もちろん拒否することもできますが、退去または購入候補から外れてしまう恐れもあるので、免税事業者のままでいるのであれば、減額を検討したほうが良いでしょう。
退去されてしまう
事業用のテナント料は、決して安価ではありません。さらに毎月のこととなると、仕入税額控除を受けられない点は取引先にとって大きなデメリットになります。
すぐに退去されることはなくとも、更新のタイミングでインボイス制度に対応したテナントへと移ってしまう可能性はあるでしょう。
購入候補から外れてしまう
建物の規模にもよりますが、事業用の物件は高額取引になることも少なくありません。課税対象となるのは建物部分のみですが、取引価格の10%となると、5,000万円の取引ならば500万円、1億円なら1,000万円分の仕入税額控除を受けられない計算になります。
消費税分の値下げ交渉が入る場合もありますが、インボイス制度に対応していない時点で候補から外れてしまう可能性もあるでしょう。
不動産オーナーができる対策
免税事業者の不動産オーナーができるインボイス制度の対策には、次の2つの方法が挙げられます。
- 課税事業者になって適格請求書発行事業者の登録をする
- 消費税を加味して減額する
ポイントとなるのは、“取引先に損失を出させないこと”です。
それぞれ説明します。
課税事業者になって適格請求書発行事業者の登録をする
適格請求書発行事業者になれば適格請求書が発行できるようになるので、インボイス制度の影響で退去されたり物件を買い渋られたりする心配はなくなります。
テナント物件の賃貸経営や、事業用物件の売買によるキャピタルゲインで利益を出すのであれば、課税事業者になるのもひとつの手段です。
しかし課税事業者になると、消費税の納税義務が発生することも忘れてはいけません。
減額での対応と課税事業者への切り替え、どちらがより多くの利益が残るのかを考えて慎重に判断しましょう。
消費税を加味して減額する
免税事業者のままでいるのならば、消費税を加味して減額する方法があります。

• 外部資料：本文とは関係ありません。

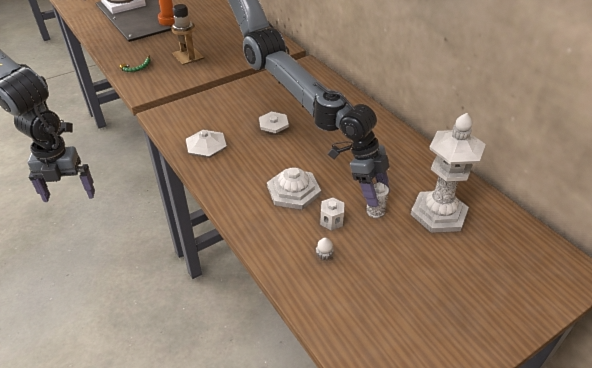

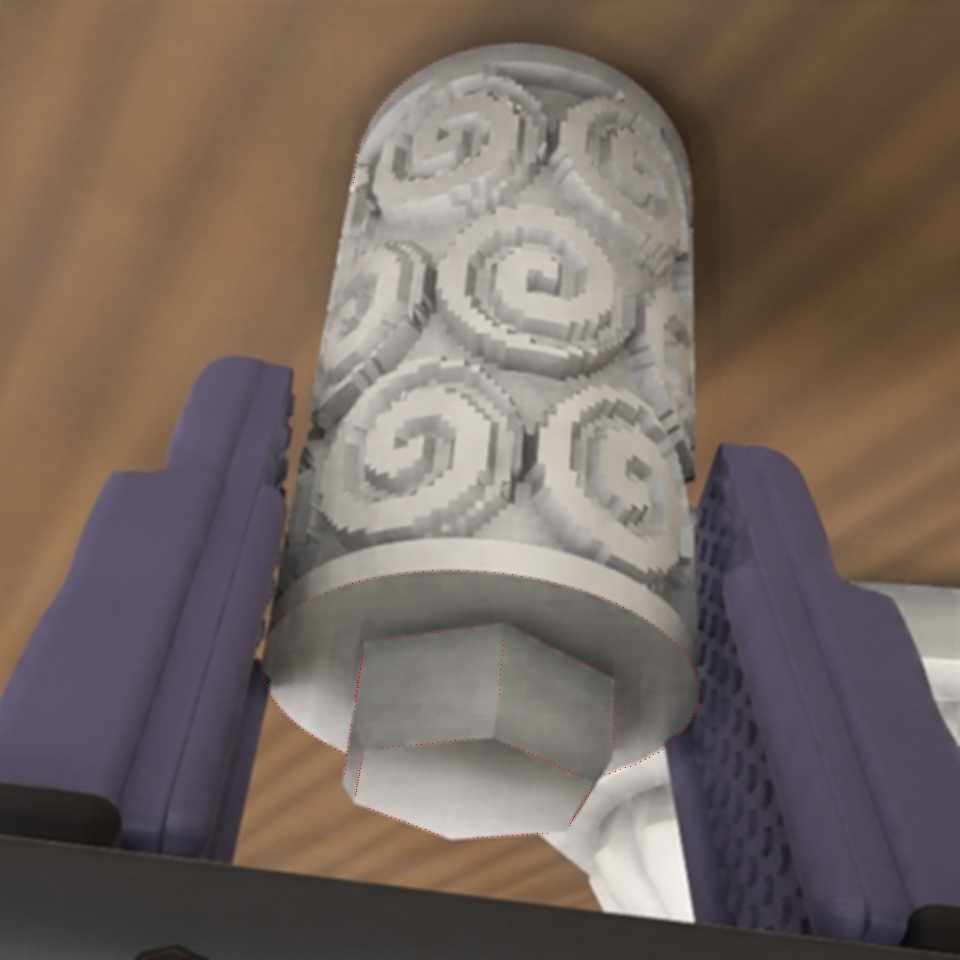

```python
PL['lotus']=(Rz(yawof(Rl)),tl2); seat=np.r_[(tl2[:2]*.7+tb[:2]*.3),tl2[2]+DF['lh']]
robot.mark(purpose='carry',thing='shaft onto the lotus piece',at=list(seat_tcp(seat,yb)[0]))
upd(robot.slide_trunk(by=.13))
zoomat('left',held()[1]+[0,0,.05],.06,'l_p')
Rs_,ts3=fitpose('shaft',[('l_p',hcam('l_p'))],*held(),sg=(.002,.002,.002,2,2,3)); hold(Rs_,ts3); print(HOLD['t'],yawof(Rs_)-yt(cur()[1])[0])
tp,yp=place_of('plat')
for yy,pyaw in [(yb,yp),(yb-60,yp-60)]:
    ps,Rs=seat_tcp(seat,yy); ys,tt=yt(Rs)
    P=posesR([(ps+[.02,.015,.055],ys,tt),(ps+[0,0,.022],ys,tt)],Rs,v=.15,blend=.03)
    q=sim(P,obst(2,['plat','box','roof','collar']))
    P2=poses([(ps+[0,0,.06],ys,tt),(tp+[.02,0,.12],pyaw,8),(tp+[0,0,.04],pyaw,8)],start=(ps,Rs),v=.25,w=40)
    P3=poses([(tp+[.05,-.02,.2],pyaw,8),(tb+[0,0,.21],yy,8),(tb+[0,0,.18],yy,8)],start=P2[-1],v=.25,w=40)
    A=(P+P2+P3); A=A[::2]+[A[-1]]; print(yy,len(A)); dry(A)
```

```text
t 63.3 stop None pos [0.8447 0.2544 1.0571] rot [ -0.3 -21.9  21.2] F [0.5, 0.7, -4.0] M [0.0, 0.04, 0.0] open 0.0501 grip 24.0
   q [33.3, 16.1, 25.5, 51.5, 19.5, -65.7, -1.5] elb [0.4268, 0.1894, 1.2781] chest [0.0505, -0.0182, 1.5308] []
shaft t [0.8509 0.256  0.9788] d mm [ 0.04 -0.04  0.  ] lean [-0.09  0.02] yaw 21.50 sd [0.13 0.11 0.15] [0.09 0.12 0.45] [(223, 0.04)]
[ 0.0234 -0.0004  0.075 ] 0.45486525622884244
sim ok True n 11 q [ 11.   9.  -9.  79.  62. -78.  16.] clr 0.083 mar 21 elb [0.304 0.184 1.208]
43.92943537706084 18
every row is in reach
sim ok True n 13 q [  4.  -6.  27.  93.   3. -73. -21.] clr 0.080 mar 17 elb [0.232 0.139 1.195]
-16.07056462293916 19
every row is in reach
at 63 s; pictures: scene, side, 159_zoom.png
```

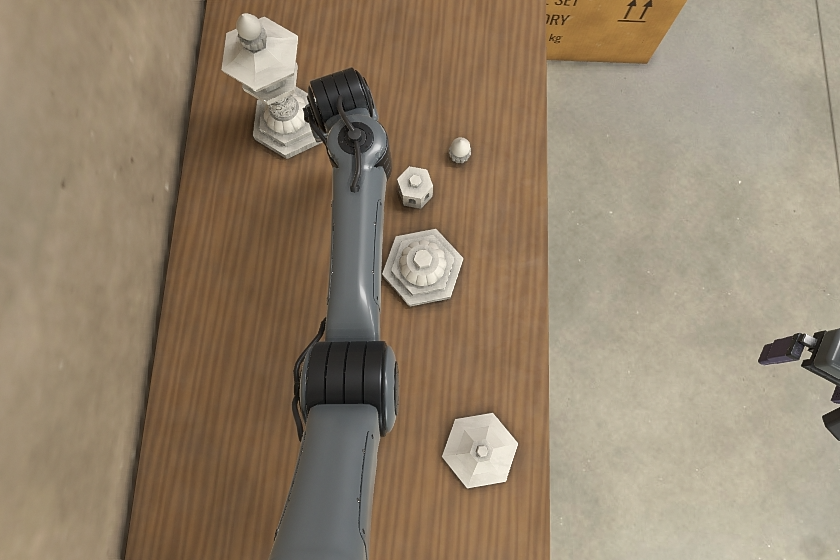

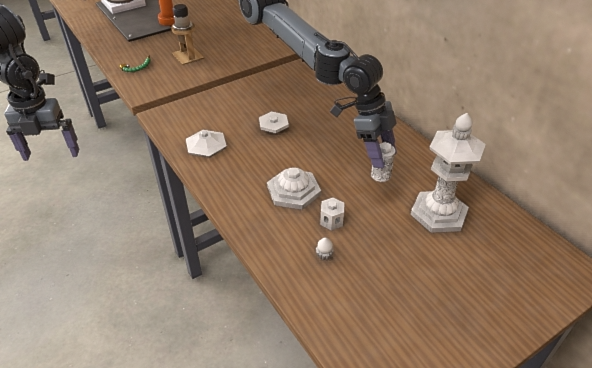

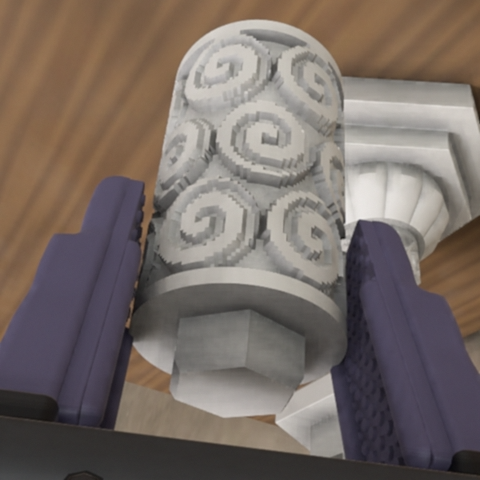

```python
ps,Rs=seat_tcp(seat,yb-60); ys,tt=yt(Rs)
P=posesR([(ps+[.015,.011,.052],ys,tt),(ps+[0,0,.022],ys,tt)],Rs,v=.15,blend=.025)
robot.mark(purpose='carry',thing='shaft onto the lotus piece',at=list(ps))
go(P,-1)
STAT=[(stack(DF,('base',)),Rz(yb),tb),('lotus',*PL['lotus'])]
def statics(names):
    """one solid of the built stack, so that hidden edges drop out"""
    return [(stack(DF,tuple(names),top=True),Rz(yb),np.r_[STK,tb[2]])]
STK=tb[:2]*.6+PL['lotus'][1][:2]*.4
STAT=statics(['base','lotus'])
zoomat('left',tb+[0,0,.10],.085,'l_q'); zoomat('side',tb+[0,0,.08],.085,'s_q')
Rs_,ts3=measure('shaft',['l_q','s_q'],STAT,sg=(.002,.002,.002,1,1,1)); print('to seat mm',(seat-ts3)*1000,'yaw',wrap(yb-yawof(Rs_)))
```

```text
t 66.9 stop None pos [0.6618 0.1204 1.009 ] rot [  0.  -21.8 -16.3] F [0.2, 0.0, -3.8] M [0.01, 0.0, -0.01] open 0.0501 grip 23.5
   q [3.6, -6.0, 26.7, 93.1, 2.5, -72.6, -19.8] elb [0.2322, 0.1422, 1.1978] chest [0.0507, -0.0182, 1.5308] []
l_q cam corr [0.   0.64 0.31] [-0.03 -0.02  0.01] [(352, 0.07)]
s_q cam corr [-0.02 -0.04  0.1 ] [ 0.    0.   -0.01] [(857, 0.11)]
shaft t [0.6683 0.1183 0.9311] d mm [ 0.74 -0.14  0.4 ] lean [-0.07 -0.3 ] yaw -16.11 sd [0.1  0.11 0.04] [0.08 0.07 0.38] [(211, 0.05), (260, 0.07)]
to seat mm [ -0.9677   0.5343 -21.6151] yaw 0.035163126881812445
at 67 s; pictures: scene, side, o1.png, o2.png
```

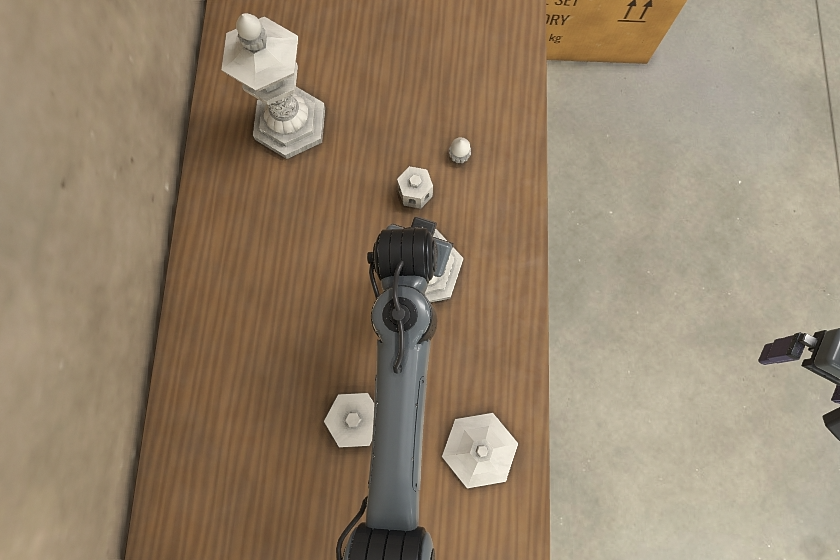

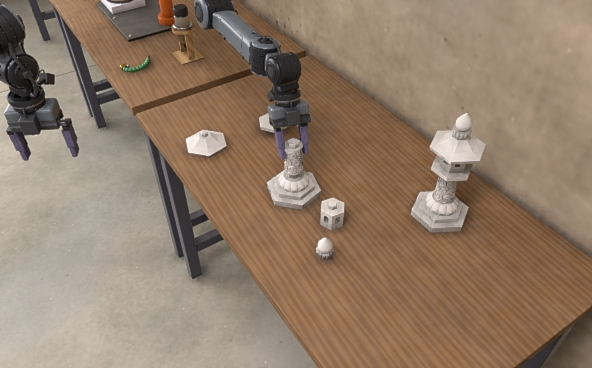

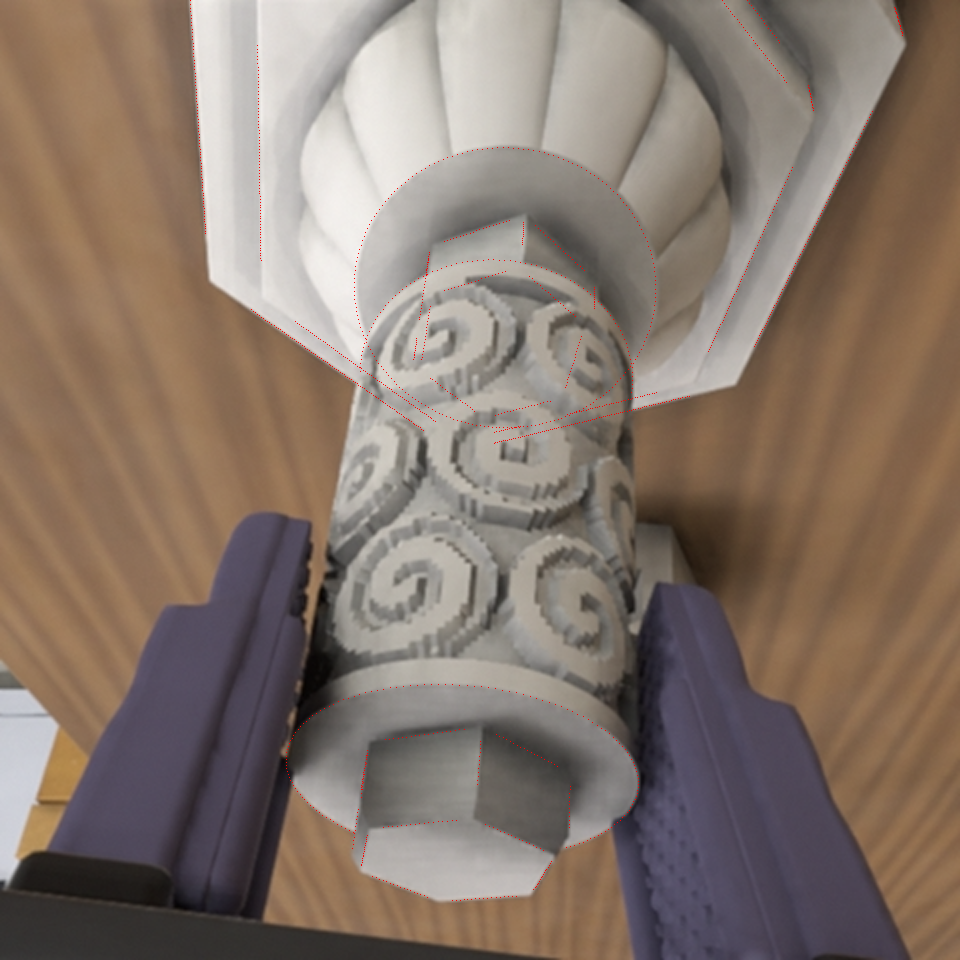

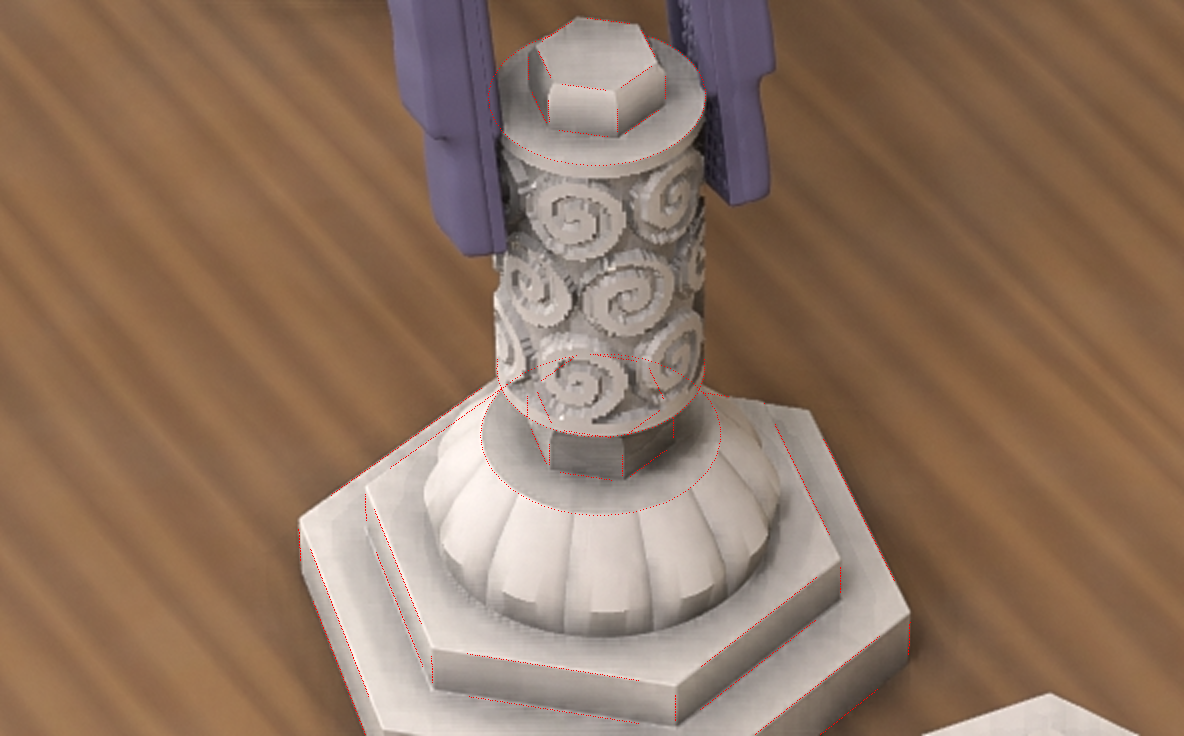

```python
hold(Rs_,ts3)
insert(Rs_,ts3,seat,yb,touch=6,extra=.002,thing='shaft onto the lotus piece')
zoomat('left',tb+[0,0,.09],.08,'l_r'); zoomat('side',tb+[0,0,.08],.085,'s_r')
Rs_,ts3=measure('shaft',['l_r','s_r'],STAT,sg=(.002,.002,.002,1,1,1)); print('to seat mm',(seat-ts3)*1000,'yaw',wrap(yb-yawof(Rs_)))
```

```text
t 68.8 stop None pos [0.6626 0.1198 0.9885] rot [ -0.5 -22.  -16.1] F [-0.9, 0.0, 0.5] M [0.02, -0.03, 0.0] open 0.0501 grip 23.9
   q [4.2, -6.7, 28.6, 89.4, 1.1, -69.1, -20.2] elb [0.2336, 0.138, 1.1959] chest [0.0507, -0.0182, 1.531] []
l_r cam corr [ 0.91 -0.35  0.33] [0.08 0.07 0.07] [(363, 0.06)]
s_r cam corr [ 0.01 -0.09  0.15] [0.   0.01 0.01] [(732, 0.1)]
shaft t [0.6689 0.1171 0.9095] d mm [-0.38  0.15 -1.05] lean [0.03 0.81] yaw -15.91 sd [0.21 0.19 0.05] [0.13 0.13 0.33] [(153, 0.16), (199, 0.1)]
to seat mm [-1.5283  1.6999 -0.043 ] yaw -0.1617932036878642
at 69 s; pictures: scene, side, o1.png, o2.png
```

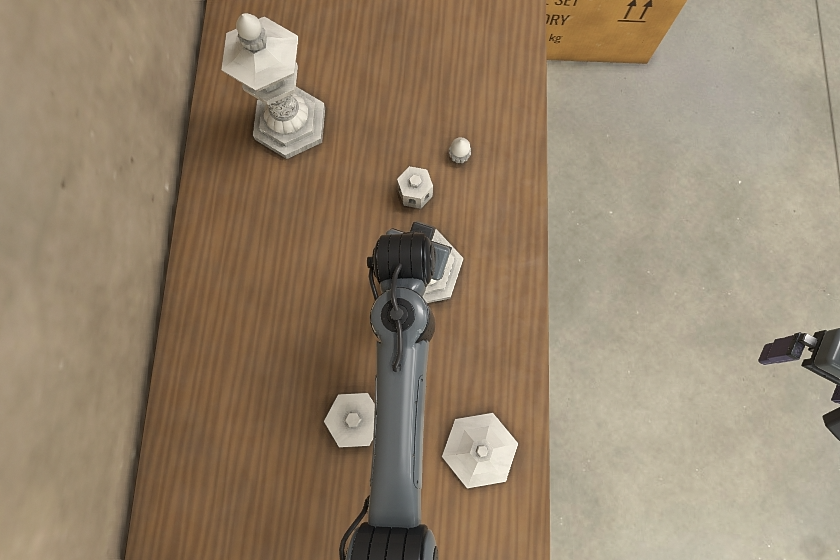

インボイス制度には導入から6年間の経過措置期間が設けられているので、減額幅は控除率を目安に決めると良いでしょう。
- 2023年10月1日~2026年10月1日:80%控除
- 2026年10月1日~2029年10月1日:50%控除
財務省:「インボイス制度、支援措置があるって本当!?」
取引先が負担することとなる20%、または50%分の消費税分を減額します。現時点(2024年4月)で考えるのなら、家賃が50万円ならば1万円、100万円ならば2万円を毎月減額するイメージです。
減額は免税事業者のままで行える対策ではありますが、「減額分 × 12か月 × テナント数分」の利益が減ることになります。課税事業者となるときと同様、どちらが利益を残せるのか考えて慎重に判断してください。
制度の概要と影響有無を知って、適切な対策を!
インボイス制度が不動産投資に影響する可能性があるのは、取引先が課税事業者かつ仕入税額控除の対象の取引となるときです。不動産投資をしているからといって必ず影響するわけではない点を、まずは覚えておいてください。
しかし課税対象の不動産投資を続けるのであれば、インボイス制度が影響するケースも増えてくるでしょう。
そのときに免税事業者のまま減額で対応するのか、それとも課税事業者になって適格請求書発行事業者に登録するのか、どちらのメリットが大きいのかを考えて、適切な対策をしてください。